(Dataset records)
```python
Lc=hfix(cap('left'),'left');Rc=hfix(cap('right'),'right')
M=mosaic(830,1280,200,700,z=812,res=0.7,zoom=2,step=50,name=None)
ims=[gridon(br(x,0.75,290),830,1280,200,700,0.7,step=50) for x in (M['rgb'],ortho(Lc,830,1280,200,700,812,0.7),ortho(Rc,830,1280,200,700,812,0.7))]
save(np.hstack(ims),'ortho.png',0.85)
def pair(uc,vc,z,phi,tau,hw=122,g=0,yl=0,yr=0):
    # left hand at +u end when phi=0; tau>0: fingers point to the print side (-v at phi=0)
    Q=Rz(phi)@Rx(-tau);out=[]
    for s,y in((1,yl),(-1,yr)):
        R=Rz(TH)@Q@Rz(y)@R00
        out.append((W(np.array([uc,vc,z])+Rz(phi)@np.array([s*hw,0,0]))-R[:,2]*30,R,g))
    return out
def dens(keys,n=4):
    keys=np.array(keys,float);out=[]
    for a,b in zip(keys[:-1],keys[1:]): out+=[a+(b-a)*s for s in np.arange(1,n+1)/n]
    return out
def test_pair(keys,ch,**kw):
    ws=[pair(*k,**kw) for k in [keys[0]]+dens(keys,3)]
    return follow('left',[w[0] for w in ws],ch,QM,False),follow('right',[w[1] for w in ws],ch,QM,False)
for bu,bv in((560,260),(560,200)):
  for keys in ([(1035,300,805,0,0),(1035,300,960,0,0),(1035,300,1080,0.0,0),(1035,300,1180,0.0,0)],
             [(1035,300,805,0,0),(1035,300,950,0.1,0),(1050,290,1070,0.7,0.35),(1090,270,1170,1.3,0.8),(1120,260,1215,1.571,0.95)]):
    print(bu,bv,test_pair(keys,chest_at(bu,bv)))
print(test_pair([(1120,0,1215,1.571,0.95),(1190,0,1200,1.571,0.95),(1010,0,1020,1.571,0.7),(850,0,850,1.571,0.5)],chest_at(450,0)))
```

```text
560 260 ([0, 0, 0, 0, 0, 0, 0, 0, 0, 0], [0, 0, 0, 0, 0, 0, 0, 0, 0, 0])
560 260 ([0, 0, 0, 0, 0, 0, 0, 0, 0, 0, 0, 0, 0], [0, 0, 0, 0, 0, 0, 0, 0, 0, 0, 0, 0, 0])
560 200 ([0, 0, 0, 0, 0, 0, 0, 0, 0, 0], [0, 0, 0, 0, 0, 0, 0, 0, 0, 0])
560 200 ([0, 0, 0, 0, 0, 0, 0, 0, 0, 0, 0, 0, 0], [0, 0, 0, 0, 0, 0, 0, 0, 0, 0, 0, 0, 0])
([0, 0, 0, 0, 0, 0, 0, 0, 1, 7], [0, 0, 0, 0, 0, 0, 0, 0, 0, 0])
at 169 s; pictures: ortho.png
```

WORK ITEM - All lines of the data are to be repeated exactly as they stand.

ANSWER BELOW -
```python
Lc=hfix(cap('left'),'left');Rc=hfix(cap('right'),'right')
M=mosaic(830,1280,200,700,z=812,res=0.7,zoom=2,step=50,name=None)
ims=[gridon(br(x,0.75,290),830,1280,200,700,0.7,step=50) for x in (M['rgb'],ortho(Lc,830,1280,200,700,812,0.7),ortho(Rc,830,1280,200,700,812,0.7))]
save(np.hstack(ims),'ortho.png',0.85)
def pair(uc,vc,z,phi,tau,hw=122,g=0,yl=0,yr=0):
    # left hand at +u end when phi=0; tau>0: fingers point to the print side (-v at phi=0)
    Q=Rz(phi)@Rx(-tau);out=[]
    for s,y in((1,yl),(-1,yr)):
        R=Rz(TH)@Q@Rz(y)@R00
        out.append((W(np.array([uc,vc,z])+Rz(phi)@np.array([s*hw,0,0]))-R[:,2]*30,R,g))
    return out
def dens(keys,n=4):
    keys=np.array(keys,float);out=[]
    for a,b in zip(keys[:-1],keys[1:]): out+=[a+(b-a)*s for s in np.arange(1,n+1)/n]
    return out
def test_pair(keys,ch,**kw):
    ws=[pair(*k,**kw) for k in [keys[0]]+dens(keys,3)]
    return follow('left',[w[0] for w in ws],ch,QM,False),follow('right',[w[1] for w in ws],ch,QM,False)
for bu,bv in((560,260),(560,200)):
  for keys in ([(1035,300,805,0,0),(1035,300,960,0,0),(1035,300,1080,0.0,0),(1035,300,1180,0.0,0)],
             [(1035,300,805,0,0),(1035,300,950,0.1,0),(1050,290,1070,0.7,0.35),(1090,270,1170,1.3,0.8),(1120,260,1215,1.571,0.95)]):
    print(bu,bv,test_pair(keys,chest_at(bu,bv)))
print(test_pair([(1120,0,1215,1.571,0.95),(1190,0,1200,1.571,0.95),(1010,0,1020,1.571,0.7),(850,0,850,1.571,0.5)],chest_at(450,0)))
```

```text
560 260 ([0, 0, 0, 0, 0, 0, 0, 0, 0, 0], [0, 0, 0, 0, 0, 0, 0, 0, 0, 0])
560 260 ([0, 0, 0, 0, 0, 0, 0, 0, 0, 0, 0, 0, 0], [0, 0, 0, 0, 0, 0, 0, 0, 0, 0, 0, 0, 0])
560 200 ([0, 0, 0, 0, 0, 0, 0, 0, 0, 0], [0, 0, 0, 0, 0, 0, 0, 0, 0, 0])
560 200 ([0, 0, 0, 0, 0, 0, 0, 0, 0, 0, 0, 0, 0], [0, 0, 0, 0, 0, 0, 0, 0, 0, 0, 0, 0, 0])
([0, 0, 0, 0, 0, 0, 0, 0, 1, 7], [0, 0, 0, 0, 0, 0, 0, 0, 0, 0])
at 169 s; pictures: ortho.png
```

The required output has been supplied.